Но, увы! и Торн — это всего лишь мое прошлое. Я никогда не вернусь туда. Закрыты пути. Я, наконец, разобрался в самом себе. Мне предстояло закончить школу, затем учиться в университете штата — один год, другой, третий, и так далее. И вот ведь — превозмог я все это. Оказался куда крепче, чем думал сам. Даже слишком крепок. Человек из стали. Вытащили практически целехонького из разбитой вдрызг машины. Не могу сказать, что у меня есть особые причины продолжать существование, закончить школу, учиться в Штате, получить работу и прожить еще каких-нибудь пятьдесят лет, но я, кажется, так уж запрограммирован. Человек из стали действует согласно заложенной в него программе.
Описание этого отрезка моей жизни далеко от совершенства. Чего я не касаюсь в нем, чего я просто не могу передать словами, о чем я и думать боюсь — так это о том, насколько все случившееся было страшно.

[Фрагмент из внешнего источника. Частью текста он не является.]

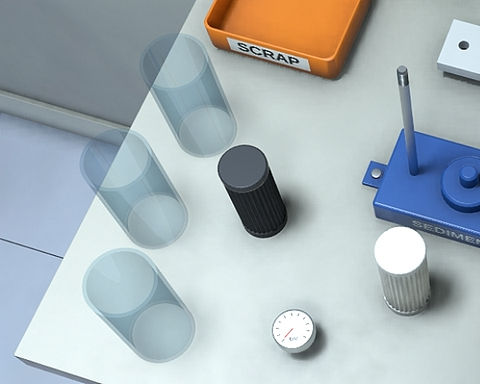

В течение долгих недель, каждое утро, когда я просыпался, и каждый вечер в постели мне хотелось плакать, потому что было невыносимо тяжко. Оказалось, что я способен вынести все это, но плакать я не мог. Не о чем мне было плакать.
И делать мне нечего больше было. Я предпринял две попытки. Одну — с Натали. Другую — с машиной. И обе не состоялись. Так и не удалось ничего изменить. И незачем было снова испытывать судьбу. Раз уж я друга удержать не сумел, что ж, обойдусь без друга. Раз уж я, по рассеянности скатившись в машине под откос, остался жив, что ж, буду жить. Одна попытка стоила другой: обе были глупые. Я знаю, мама беспокоилась обо мне, но меня это мало трогало. Ей хотелось, чтобы я был живой, нормальный. Я остался жив, и я делал почти все так, как она хотела. Если в результате и не всегда получалось как у «нормального», то это, по крайней мере, обеспечивало пятьдесят лет более или менее удачной имитации «нормальной жизни». А ее желание, чтобы я был счастлив, мне не по силам было выполнить. Я не безумствовал, не дулся, не затевал ссор, не прибегал к наркотикам, не отказывался от еды, от ее пирогов с яблоками, не вступил в коммунистическую партию, и вообще ничего такого не сделал. Я подолгу оставался в своей комнате, совсем один, но так бывало и прежде. Так что вряд ли я представлялся ей таким уж несчастным, — неважное настроение, и только. Я знаю, она догадывалась, что мое состояние как-то связано с Натали Филд. Но, я уже говорил, что моя мать — мудрая женщина. Ну и в конечном счете она определила мою болезнь как болезнь роста, мол, «детская любовь», и успокоилась — все в норме.